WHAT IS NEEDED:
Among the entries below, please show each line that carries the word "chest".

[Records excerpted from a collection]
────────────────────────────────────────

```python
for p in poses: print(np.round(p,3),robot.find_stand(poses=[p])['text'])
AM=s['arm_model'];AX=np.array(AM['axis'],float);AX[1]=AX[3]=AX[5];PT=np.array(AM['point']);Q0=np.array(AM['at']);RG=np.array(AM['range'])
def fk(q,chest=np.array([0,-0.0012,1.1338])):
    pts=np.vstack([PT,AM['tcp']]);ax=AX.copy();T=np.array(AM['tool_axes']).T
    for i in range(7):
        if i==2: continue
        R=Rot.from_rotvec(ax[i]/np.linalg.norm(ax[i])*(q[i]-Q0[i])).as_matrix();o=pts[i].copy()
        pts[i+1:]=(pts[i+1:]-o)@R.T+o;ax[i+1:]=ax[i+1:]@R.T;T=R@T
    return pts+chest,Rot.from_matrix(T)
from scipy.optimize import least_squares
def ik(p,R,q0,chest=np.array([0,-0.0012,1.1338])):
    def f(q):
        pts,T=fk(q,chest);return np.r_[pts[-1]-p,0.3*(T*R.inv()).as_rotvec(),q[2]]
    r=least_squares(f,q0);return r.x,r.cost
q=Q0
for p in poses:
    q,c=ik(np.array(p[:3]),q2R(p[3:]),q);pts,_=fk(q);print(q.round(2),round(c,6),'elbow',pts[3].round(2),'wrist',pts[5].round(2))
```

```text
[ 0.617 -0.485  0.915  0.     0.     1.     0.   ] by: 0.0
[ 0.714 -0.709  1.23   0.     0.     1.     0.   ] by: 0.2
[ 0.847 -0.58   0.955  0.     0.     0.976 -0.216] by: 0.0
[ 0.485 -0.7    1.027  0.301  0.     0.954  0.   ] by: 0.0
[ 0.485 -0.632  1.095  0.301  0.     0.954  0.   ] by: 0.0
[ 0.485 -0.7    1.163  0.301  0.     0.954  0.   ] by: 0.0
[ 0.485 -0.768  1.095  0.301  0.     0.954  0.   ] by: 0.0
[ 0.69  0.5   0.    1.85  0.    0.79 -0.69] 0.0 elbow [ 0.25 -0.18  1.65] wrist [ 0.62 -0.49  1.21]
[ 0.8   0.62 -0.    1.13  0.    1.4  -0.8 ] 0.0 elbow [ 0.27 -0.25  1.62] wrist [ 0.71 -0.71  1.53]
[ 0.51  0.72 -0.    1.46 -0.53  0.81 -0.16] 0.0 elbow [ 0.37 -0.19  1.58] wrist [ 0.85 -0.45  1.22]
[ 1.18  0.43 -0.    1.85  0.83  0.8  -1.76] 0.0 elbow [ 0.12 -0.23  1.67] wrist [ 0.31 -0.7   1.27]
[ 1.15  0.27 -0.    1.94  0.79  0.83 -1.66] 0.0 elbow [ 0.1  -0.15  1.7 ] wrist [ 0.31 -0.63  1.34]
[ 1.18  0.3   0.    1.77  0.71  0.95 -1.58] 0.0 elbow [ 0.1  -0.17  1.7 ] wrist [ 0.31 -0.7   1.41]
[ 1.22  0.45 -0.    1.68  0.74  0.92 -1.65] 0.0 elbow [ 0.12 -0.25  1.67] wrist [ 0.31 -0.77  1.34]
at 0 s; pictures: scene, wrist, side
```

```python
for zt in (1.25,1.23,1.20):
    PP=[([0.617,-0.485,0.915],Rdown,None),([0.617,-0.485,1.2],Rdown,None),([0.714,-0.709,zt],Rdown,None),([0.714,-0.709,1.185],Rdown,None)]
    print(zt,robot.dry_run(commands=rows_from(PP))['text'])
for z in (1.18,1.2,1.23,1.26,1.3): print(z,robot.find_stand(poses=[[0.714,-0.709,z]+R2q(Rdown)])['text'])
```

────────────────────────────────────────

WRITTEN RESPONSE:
def fk(q,chest=np.array([0,-0.0012,1.1338])):
    return pts+chest,Rot.from_matrix(T)
def ik(p,R,q0,chest=np.array([0,-0.0012,1.1338])):
        pts,T=fk(q,chest);return np.r_[pts[-1]-p,0.3*(T*R.inv()).as_rotvec(),q[2]]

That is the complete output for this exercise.